Some point to Israeli policy toward Palestinian terror as an example.
“The government should start doing serious things, and not play games with terrorists,” said Leva, leader of Bi-2, a Russian pop group that played at the festival, held on a Russian airfield.
In 1991, he and another future bandleader emigrated to Israel, where Leva lived for seven years and completed a three-year term in the Israeli army.
“We lived in Israel for a long time,” Leva said in an interview after the concert, “and we understand that these people,” referring to terrorists, “should be destroyed, not talked to.”
Not everyone agrees that the Israeli parallel works.
“Russia cannot be compared with Israel where terrorist attacks occur more often. Yet certain aspects” of Israel’s “fight with terrorism may and should be adopted,” Adolph Shayevich, one of Russia’s two chief rabbis, was quoted as saying in an interview.
The Novye Izvestia daily wrote this week that Israel has a “smaller territory, more money and craftier special services” than Russia.
Some say the major difference in matters of terrorism between Russia and Israel lies in public reaction to such tragedies in the two countries.
Moscow Mayor Yuri Luzhkov and Russia’s interior minister, Boris Gryzlov, made their first statements on Saturday speaking over the uncovered bodies of the victims lying under the hot July sun, an act that surprised some people.
“This is something I wouldn’t expect to happen in Israel,” said Georgi Kapler, a middle-aged Jewish Muscovite who was browsing through the Judaica section at a Moscow bookstore when the television first aired the footage of the two officials on Saturday afternoon. “Perhaps people here are less sensitive to the tragedies like this one, or are simply at a loss when such things happen.”
Some criticized the city authorities for not canceling the concert after the blasts.
The authorities said they wanted to avoid a stampede by the 40,000 spectators.
The show went on for six more hours after the attacks, and some of the spectators said afterward they knew what had happened nearby but didn’t want to cut their fun short.
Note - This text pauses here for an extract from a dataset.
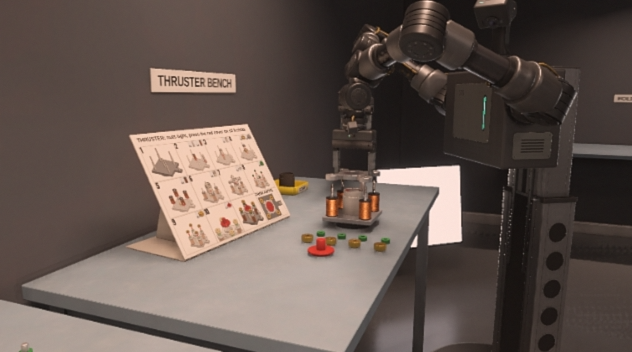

Meanwhile, one Russian Jewish group said it was considering allocating some of its charity funds to help victims of the Moscow blasts.
Valery Engel, executive director of the World Congress of Russian Jewry, told JTA that his organization’s charity arm will discuss this week whether they should launch a new campaign to benefit those who were injured in Moscow or earmark some of the funds raised to help Israeli victims of terror for that purpose.